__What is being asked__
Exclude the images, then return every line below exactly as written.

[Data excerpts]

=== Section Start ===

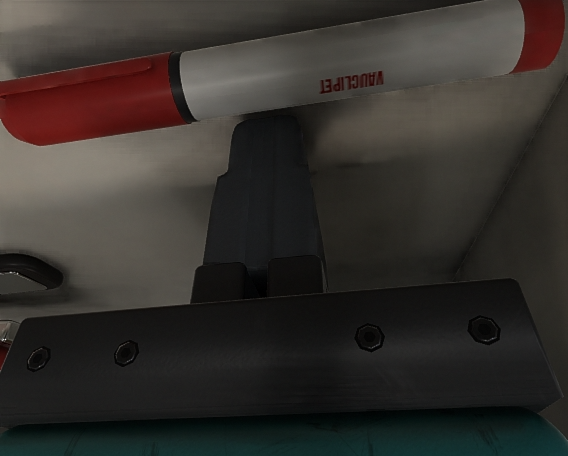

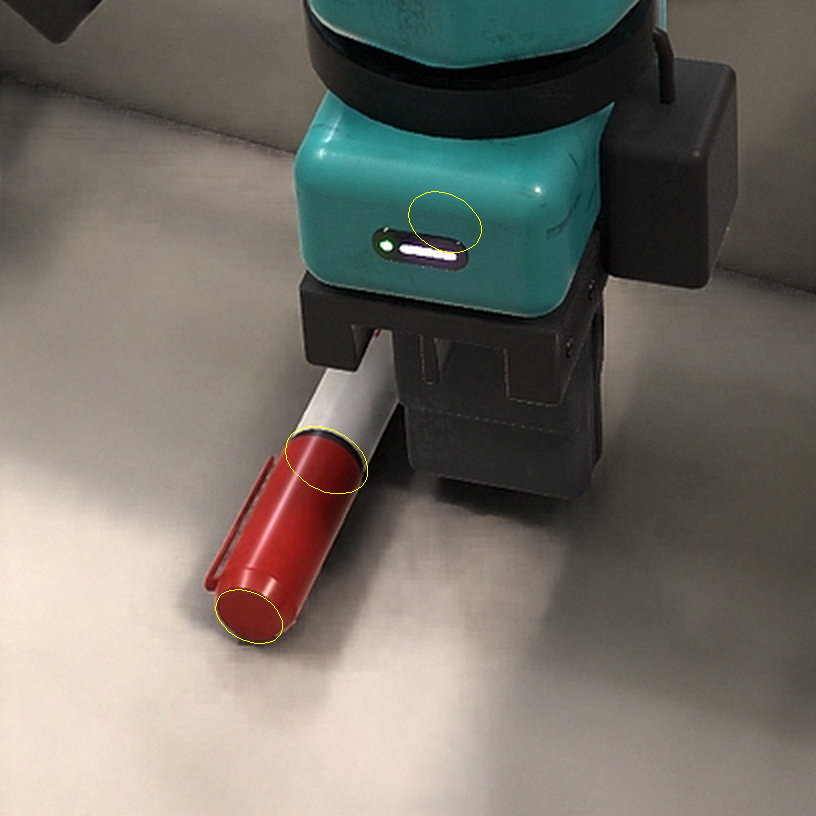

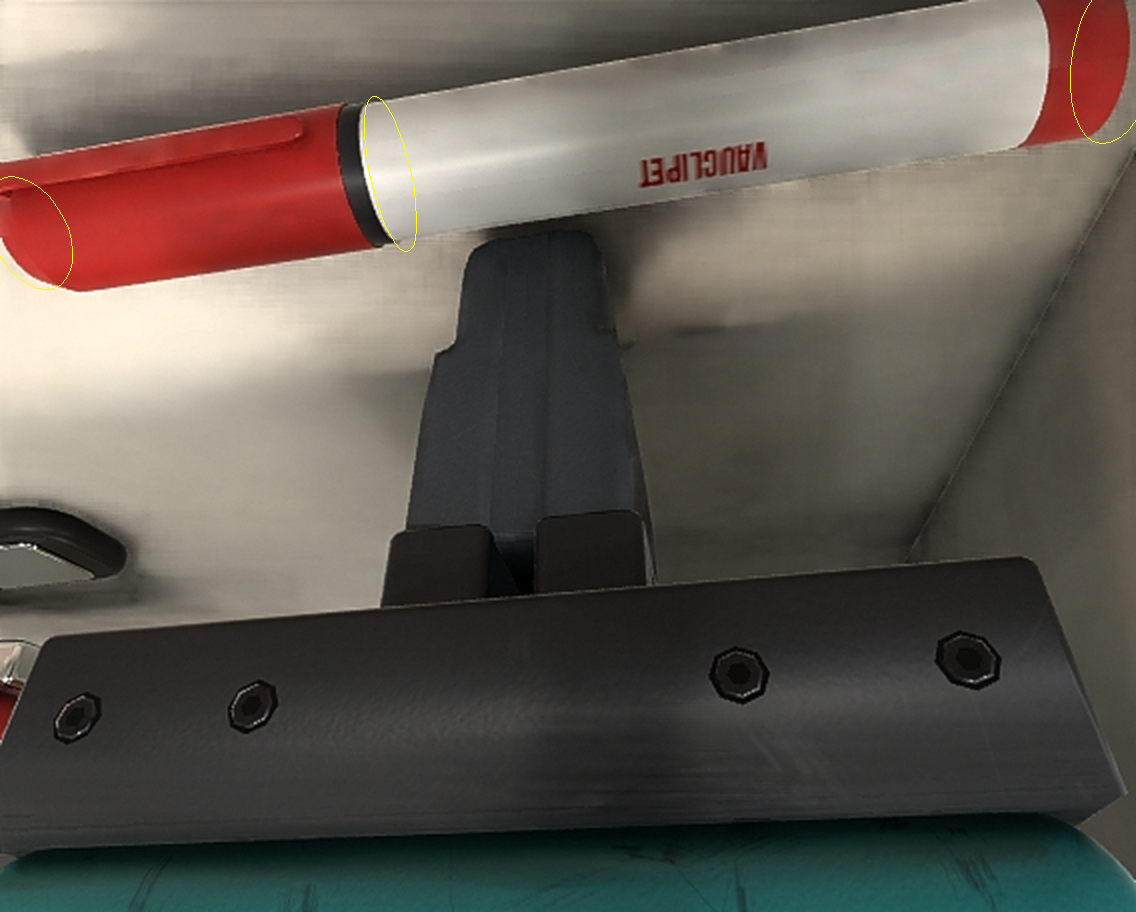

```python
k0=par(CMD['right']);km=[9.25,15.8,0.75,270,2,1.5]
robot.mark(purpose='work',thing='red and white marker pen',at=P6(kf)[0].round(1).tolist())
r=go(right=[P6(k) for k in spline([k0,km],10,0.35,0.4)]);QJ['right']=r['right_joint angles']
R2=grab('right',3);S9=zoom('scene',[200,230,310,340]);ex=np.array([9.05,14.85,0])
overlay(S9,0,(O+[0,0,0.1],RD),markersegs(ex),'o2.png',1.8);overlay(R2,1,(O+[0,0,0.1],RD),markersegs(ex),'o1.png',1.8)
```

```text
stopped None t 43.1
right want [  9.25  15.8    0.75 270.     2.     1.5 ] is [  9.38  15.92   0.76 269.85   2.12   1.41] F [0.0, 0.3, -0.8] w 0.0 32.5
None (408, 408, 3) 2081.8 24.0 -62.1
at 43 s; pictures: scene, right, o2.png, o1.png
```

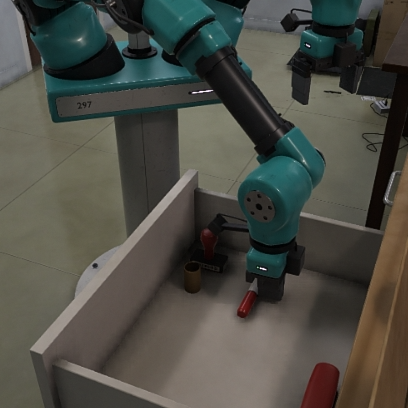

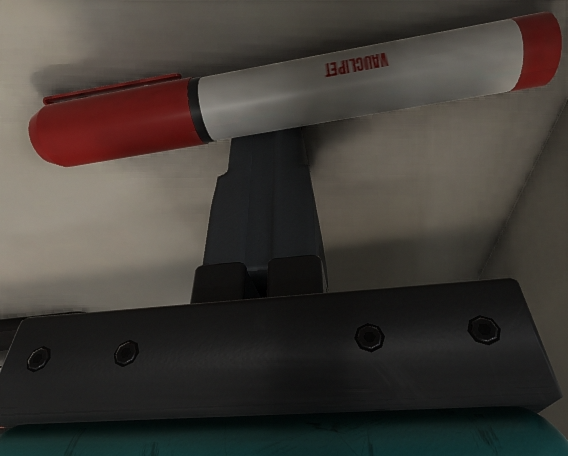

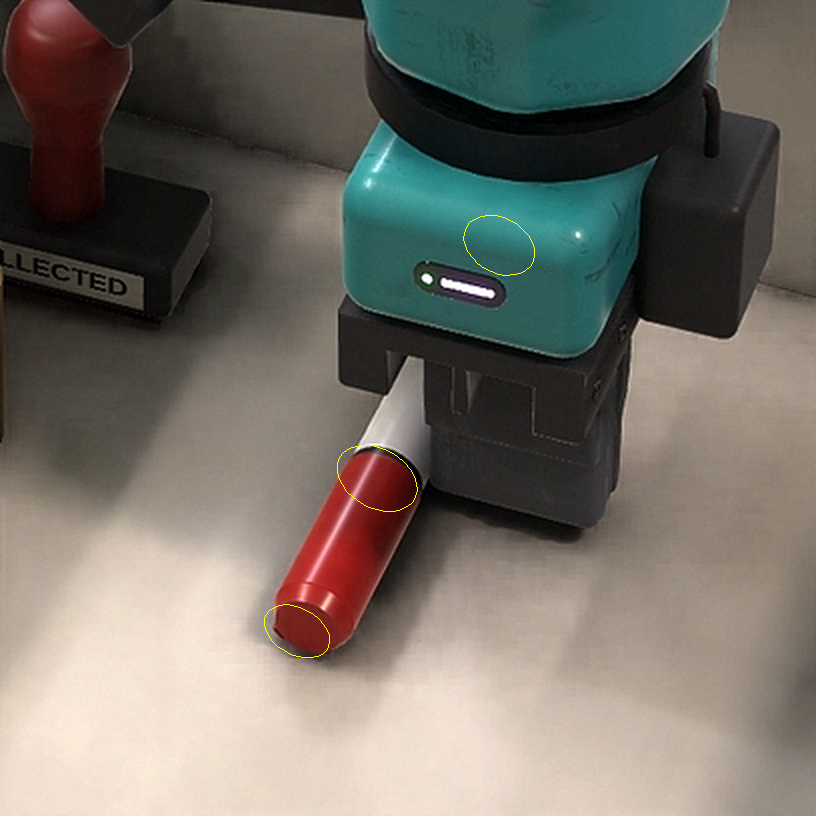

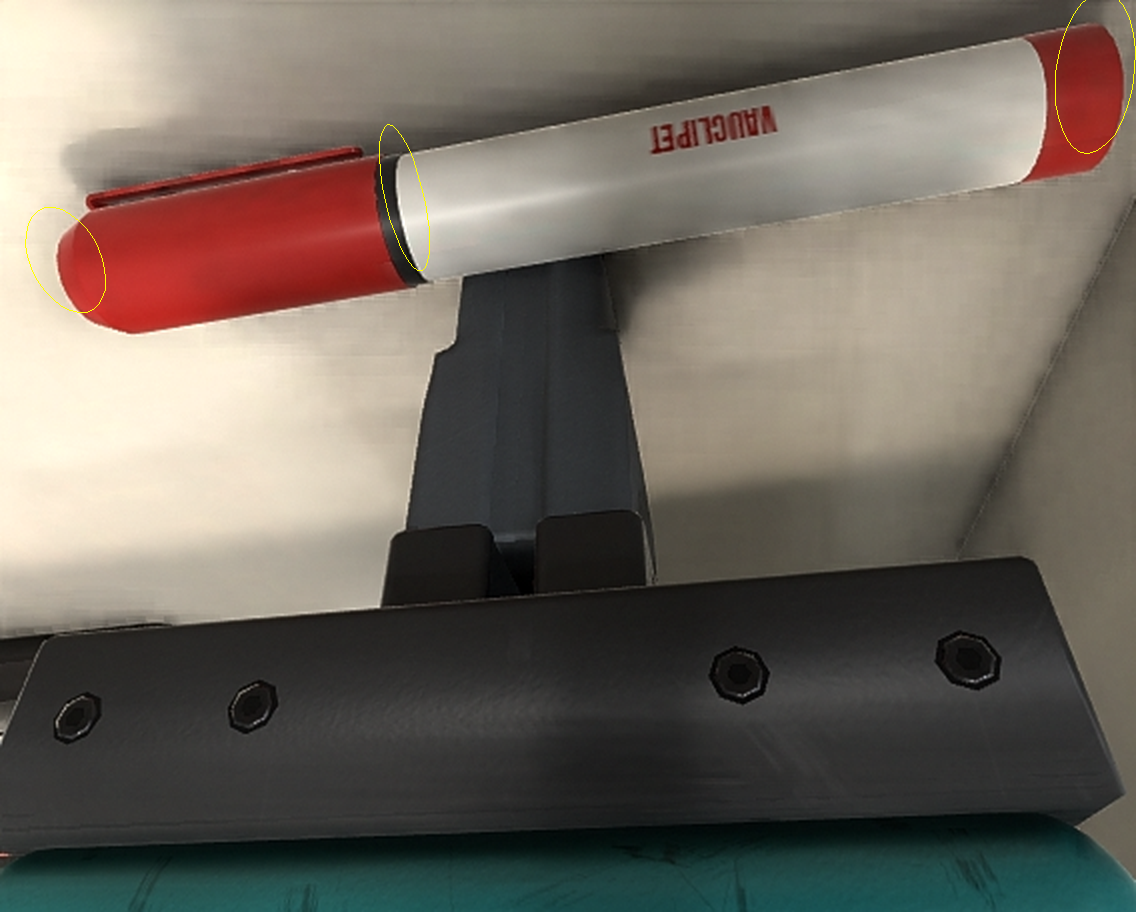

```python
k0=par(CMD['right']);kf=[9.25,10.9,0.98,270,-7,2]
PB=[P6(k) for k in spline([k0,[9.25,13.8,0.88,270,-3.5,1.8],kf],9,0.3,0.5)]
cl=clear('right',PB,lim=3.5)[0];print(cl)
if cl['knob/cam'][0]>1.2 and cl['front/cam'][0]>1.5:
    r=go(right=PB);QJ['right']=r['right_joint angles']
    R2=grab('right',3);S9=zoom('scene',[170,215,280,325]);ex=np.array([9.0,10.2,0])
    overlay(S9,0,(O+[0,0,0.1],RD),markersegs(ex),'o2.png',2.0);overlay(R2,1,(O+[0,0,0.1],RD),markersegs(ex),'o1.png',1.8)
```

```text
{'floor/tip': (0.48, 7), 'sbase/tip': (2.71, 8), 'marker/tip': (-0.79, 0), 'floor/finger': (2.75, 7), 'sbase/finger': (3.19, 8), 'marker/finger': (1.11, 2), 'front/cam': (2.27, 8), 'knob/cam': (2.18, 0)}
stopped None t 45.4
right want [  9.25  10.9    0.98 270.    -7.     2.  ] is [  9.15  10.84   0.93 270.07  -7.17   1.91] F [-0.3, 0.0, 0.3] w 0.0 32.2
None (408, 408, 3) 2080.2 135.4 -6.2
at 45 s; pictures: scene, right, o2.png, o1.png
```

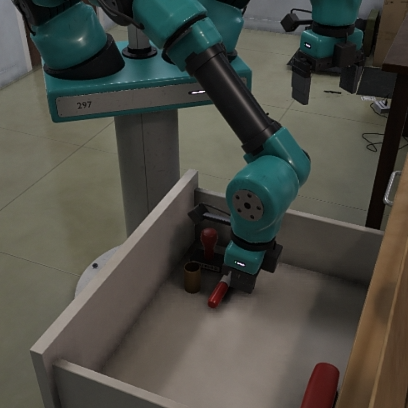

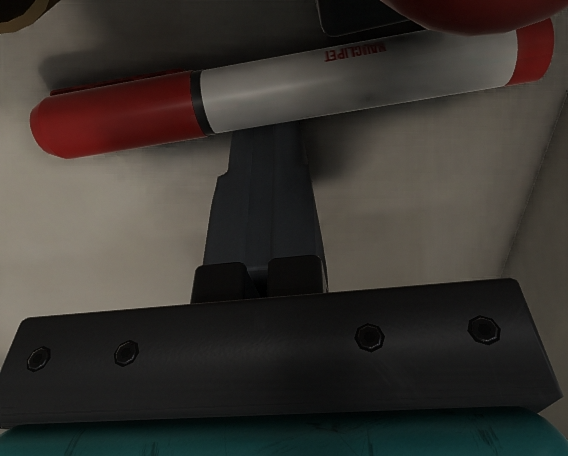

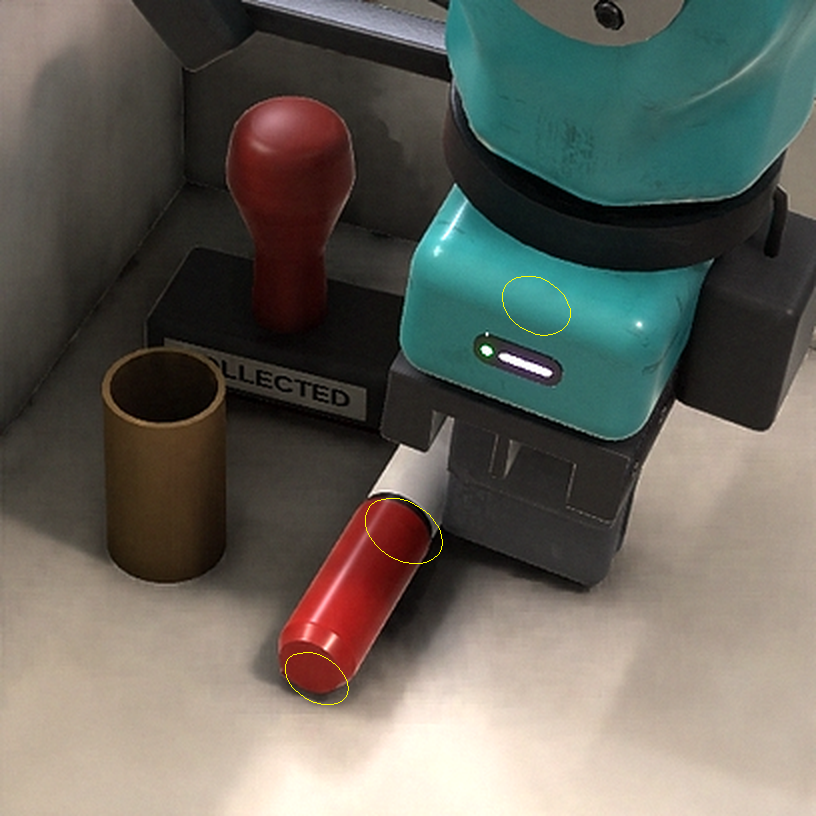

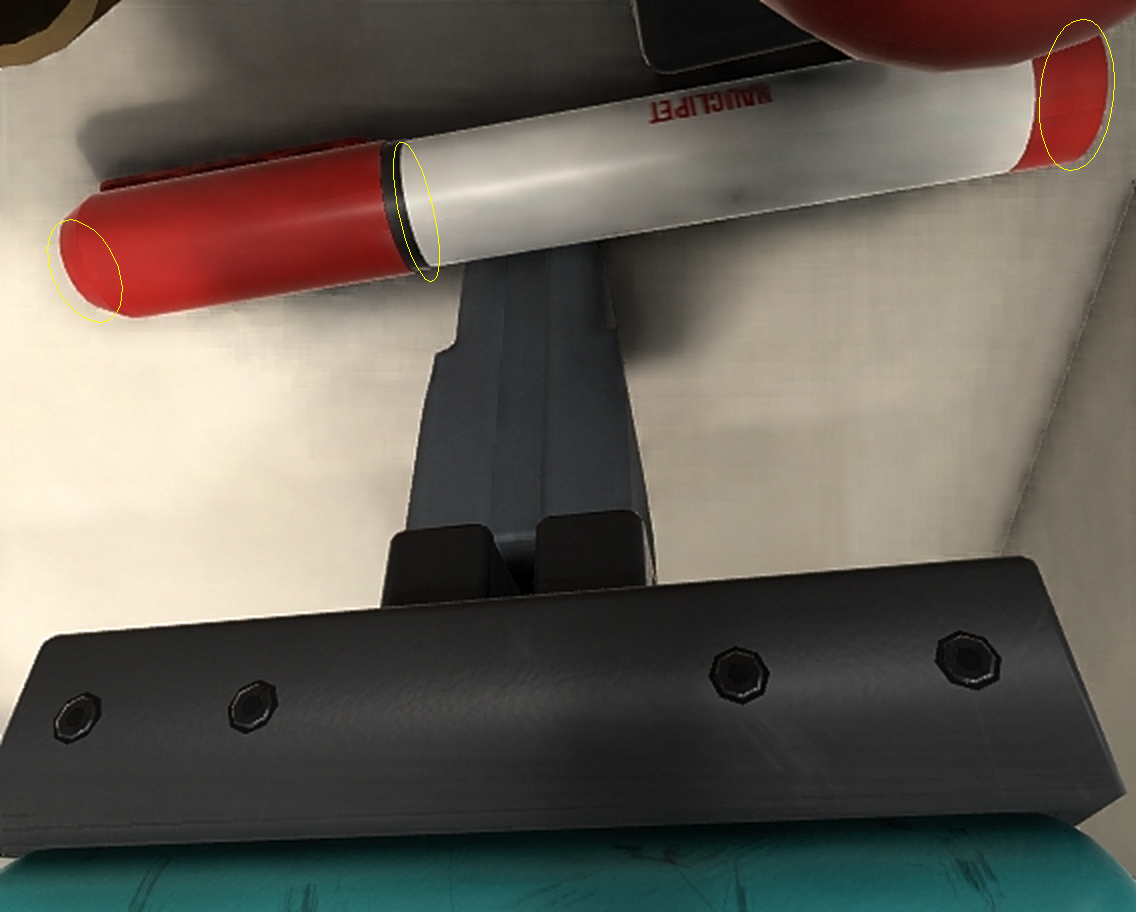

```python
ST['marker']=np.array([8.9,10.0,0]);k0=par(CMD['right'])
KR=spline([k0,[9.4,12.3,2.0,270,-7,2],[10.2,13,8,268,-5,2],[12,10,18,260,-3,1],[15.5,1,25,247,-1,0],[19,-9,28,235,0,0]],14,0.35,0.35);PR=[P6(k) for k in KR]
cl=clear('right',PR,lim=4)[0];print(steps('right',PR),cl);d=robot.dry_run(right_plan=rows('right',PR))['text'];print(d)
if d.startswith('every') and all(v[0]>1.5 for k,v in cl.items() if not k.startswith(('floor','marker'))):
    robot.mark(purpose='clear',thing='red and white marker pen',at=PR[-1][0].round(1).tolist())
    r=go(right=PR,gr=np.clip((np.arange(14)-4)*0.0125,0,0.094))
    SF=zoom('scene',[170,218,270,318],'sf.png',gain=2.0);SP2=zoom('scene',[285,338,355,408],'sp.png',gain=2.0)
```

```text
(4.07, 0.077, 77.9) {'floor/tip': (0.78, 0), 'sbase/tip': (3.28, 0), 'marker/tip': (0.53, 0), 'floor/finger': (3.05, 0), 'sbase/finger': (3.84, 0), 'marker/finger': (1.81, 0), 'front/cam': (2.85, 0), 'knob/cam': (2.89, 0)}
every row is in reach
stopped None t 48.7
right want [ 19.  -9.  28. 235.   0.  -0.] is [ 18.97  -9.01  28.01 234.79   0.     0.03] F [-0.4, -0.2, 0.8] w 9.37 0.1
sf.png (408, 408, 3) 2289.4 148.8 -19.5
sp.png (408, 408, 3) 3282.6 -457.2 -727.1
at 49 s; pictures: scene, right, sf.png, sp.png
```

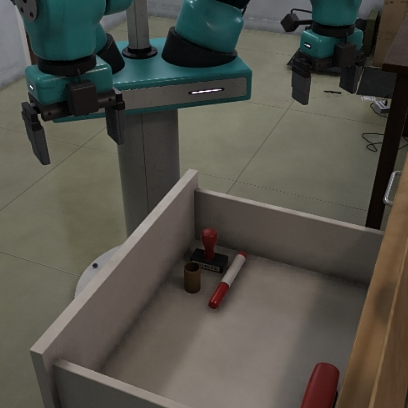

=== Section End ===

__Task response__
```python
k0=par(CMD['right']);km=[9.25,15.8,0.75,270,2,1.5]
robot.mark(purpose='work',thing='red and white marker pen',at=P6(kf)[0].round(1).tolist())
r=go(right=[P6(k) for k in spline([k0,km],10,0.35,0.4)]);QJ['right']=r['right_joint angles']
R2=grab('right',3);S9=zoom('scene',[200,230,310,340]);ex=np.array([9.05,14.85,0])
overlay(S9,0,(O+[0,0,0.1],RD),markersegs(ex),'o2.png',1.8);overlay(R2,1,(O+[0,0,0.1],RD),markersegs(ex),'o1.png',1.8)
```

```text
stopped None t 43.1
right want [  9.25  15.8    0.75 270.     2.     1.5 ] is [  9.38  15.92   0.76 269.85   2.12   1.41] F [0.0, 0.3, -0.8] w 0.0 32.5
None (408, 408, 3) 2081.8 24.0 -62.1
at 43 s; pictures: scene, right, o2.png, o1.png
```





```python
k0=par(CMD['right']);kf=[9.25,10.9,0.98,270,-7,2]
PB=[P6(k) for k in spline([k0,[9.25,13.8,0.88,270,-3.5,1.8],kf],9,0.3,0.5)]
cl=clear('right',PB,lim=3.5)[0];print(cl)
if cl['knob/cam'][0]>1.2 and cl['front/cam'][0]>1.5:
    r=go(right=PB);QJ['right']=r['right_joint angles']
    R2=grab('right',3);S9=zoom('scene',[170,215,280,325]);ex=np.array([9.0,10.2,0])
    overlay(S9,0,(O+[0,0,0.1],RD),markersegs(ex),'o2.png',2.0);overlay(R2,1,(O+[0,0,0.1],RD),markersegs(ex),'o1.png',1.8)
```

```text
{'floor/tip': (0.48, 7), 'sbase/tip': (2.71, 8), 'marker/tip': (-0.79, 0), 'floor/finger': (2.75, 7), 'sbase/finger': (3.19, 8), 'marker/finger': (1.11, 2), 'front/cam': (2.27, 8), 'knob/cam': (2.18, 0)}
stopped None t 45.4
right want [  9.25  10.9    0.98 270.    -7.     2.  ] is [  9.15  10.84   0.93 270.07  -7.17   1.91] F [-0.3, 0.0, 0.3] w 0.0 32.2
None (408, 408, 3) 2080.2 135.4 -6.2
at 45 s; pictures: scene, right, o2.png, o1.png
```





```python
ST['marker']=np.array([8.9,10.0,0]);k0=par(CMD['right'])
KR=spline([k0,[9.4,12.3,2.0,270,-7,2],[10.2,13,8,268,-5,2],[12,10,18,260,-3,1],[15.5,1,25,247,-1,0],[19,-9,28,235,0,0]],14,0.35,0.35);PR=[P6(k) for k in KR]
cl=clear('right',PR,lim=4)[0];print(steps('right',PR),cl);d=robot.dry_run(right_plan=rows('right',PR))['text'];print(d)
if d.startswith('every') and all(v[0]>1.5 for k,v in cl.items() if not k.startswith(('floor','marker'))):
    robot.mark(purpose='clear',thing='red and white marker pen',at=PR[-1][0].round(1).tolist())
    r=go(right=PR,gr=np.clip((np.arange(14)-4)*0.0125,0,0.094))
    SF=zoom('scene',[170,218,270,318],'sf.png',gain=2.0);SP2=zoom('scene',[285,338,355,408],'sp.png',gain=2.0)
```

```text
(4.07, 0.077, 77.9) {'floor/tip': (0.78, 0), 'sbase/tip': (3.28, 0), 'marker/tip': (0.53, 0), 'floor/finger': (3.05, 0), 'sbase/finger': (3.84, 0), 'marker/finger': (1.81, 0), 'front/cam': (2.85, 0), 'knob/cam': (2.89, 0)}
every row is in reach
stopped None t 48.7
right want [ 19.  -9.  28. 235.   0.  -0.] is [ 18.97  -9.01  28.01 234.79   0.     0.03] F [-0.4, -0.2, 0.8] w 9.37 0.1
sf.png (408, 408, 3) 2289.4 148.8 -19.5
sp.png (408, 408, 3) 3282.6 -457.2 -727.1
at 49 s; pictures: scene, right, sf.png, sp.png
```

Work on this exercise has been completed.